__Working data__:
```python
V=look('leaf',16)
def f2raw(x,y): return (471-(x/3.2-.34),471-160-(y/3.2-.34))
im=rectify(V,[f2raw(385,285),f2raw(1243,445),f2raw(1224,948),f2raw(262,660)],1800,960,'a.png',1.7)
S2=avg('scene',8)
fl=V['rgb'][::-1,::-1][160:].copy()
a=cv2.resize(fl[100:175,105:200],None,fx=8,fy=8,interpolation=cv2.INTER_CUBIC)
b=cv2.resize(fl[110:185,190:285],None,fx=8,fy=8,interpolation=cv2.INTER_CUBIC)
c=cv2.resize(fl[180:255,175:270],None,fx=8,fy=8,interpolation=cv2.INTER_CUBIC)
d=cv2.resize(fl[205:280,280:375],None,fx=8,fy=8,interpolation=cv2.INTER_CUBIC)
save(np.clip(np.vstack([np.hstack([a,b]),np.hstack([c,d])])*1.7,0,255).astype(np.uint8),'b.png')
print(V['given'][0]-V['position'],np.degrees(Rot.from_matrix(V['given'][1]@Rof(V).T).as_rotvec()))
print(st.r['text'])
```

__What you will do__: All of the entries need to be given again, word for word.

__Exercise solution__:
```python
V=look('leaf',16)
def f2raw(x,y): return (471-(x/3.2-.34),471-160-(y/3.2-.34))
im=rectify(V,[f2raw(385,285),f2raw(1243,445),f2raw(1224,948),f2raw(262,660)],1800,960,'a.png',1.7)
S2=avg('scene',8)
fl=V['rgb'][::-1,::-1][160:].copy()
a=cv2.resize(fl[100:175,105:200],None,fx=8,fy=8,interpolation=cv2.INTER_CUBIC)
b=cv2.resize(fl[110:185,190:285],None,fx=8,fy=8,interpolation=cv2.INTER_CUBIC)
c=cv2.resize(fl[180:255,175:270],None,fx=8,fy=8,interpolation=cv2.INTER_CUBIC)
d=cv2.resize(fl[205:280,280:375],None,fx=8,fy=8,interpolation=cv2.INTER_CUBIC)
save(np.clip(np.vstack([np.hstack([a,b]),np.hstack([c,d])])*1.7,0,255).astype(np.uint8),'b.png')
print(V['given'][0]-V['position'],np.degrees(Rot.from_matrix(V['given'][1]@Rof(V).T).as_rotvec()))
print(st.r['text'])
```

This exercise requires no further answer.